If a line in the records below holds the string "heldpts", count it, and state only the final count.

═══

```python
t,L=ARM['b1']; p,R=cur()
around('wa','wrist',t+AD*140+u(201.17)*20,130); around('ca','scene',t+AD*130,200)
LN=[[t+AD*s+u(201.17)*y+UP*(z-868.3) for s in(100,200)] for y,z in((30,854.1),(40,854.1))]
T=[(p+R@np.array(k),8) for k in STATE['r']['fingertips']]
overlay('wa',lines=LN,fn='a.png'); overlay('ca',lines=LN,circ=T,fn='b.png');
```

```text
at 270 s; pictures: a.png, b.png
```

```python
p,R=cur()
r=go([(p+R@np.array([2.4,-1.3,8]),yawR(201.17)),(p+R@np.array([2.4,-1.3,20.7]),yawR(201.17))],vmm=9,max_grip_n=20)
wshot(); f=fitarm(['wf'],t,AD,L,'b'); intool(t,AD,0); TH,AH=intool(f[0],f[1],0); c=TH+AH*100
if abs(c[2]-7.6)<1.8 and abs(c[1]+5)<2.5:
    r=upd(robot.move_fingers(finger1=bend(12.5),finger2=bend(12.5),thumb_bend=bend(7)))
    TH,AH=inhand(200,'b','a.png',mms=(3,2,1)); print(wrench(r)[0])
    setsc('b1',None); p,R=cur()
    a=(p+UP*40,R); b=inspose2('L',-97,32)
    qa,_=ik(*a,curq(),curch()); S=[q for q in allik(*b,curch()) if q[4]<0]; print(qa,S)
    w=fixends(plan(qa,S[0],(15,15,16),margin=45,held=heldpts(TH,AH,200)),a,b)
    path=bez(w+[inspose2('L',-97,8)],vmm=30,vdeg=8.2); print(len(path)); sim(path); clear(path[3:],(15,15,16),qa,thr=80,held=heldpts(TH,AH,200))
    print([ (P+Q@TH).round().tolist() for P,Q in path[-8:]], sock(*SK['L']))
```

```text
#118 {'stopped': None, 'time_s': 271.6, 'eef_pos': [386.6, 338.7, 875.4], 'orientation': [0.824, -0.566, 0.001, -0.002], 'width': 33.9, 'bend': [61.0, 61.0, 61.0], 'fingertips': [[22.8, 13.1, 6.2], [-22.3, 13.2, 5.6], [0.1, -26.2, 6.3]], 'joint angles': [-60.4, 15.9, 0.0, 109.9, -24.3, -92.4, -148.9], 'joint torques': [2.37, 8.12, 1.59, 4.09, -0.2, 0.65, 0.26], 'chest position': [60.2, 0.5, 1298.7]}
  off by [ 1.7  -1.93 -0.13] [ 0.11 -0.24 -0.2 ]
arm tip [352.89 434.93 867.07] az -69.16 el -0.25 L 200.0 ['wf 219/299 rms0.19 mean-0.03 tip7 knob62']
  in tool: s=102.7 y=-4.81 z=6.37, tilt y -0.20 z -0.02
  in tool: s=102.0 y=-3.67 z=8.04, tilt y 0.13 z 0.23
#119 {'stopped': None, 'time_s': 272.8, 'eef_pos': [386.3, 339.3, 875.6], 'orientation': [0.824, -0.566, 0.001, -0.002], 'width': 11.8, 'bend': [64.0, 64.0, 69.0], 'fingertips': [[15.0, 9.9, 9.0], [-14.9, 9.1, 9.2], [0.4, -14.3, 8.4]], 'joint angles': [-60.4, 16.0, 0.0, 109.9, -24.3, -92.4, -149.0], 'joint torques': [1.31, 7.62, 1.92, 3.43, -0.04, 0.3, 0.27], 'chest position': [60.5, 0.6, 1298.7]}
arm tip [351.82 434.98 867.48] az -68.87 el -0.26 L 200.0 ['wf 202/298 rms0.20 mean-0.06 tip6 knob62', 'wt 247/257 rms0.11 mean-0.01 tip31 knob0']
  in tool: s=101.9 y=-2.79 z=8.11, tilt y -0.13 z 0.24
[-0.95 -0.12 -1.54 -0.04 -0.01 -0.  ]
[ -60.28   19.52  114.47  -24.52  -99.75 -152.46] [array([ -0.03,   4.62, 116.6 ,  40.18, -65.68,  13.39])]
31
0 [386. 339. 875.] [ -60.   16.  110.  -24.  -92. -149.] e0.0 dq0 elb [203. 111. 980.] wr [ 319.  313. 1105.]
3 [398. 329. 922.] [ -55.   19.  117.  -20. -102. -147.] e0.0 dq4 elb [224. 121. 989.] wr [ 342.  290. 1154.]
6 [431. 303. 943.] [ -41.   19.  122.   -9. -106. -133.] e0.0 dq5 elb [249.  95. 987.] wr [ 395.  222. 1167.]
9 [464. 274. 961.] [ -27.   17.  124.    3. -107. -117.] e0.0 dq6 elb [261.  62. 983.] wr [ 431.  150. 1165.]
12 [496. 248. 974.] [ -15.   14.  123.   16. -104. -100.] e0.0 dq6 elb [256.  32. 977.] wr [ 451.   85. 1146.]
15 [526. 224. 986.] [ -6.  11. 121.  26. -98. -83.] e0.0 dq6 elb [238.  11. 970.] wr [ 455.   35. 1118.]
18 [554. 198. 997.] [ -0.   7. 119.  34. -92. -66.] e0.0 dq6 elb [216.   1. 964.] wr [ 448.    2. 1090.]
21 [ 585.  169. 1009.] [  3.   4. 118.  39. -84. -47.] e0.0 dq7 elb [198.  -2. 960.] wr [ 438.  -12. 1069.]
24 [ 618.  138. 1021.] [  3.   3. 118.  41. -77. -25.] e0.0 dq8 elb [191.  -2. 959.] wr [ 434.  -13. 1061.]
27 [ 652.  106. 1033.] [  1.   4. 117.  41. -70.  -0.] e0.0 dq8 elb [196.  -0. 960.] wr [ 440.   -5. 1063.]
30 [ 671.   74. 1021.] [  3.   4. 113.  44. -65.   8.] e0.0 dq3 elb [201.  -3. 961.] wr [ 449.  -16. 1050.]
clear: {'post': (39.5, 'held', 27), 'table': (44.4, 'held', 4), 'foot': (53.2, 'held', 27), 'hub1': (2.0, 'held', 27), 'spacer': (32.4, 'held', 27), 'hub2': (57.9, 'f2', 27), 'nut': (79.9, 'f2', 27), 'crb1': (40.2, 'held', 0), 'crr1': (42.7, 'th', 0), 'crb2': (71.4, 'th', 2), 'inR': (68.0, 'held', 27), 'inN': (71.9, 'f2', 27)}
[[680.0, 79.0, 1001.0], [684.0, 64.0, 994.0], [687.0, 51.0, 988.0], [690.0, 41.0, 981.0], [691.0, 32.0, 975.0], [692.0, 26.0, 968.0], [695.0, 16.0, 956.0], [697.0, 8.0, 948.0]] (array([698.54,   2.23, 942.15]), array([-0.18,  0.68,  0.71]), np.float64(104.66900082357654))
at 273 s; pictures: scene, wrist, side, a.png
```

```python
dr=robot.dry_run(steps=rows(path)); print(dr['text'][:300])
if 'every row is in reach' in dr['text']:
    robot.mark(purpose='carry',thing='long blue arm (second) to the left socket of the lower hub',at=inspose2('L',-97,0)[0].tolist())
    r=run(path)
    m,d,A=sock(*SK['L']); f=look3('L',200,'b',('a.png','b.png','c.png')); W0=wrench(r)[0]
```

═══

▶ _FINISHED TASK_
2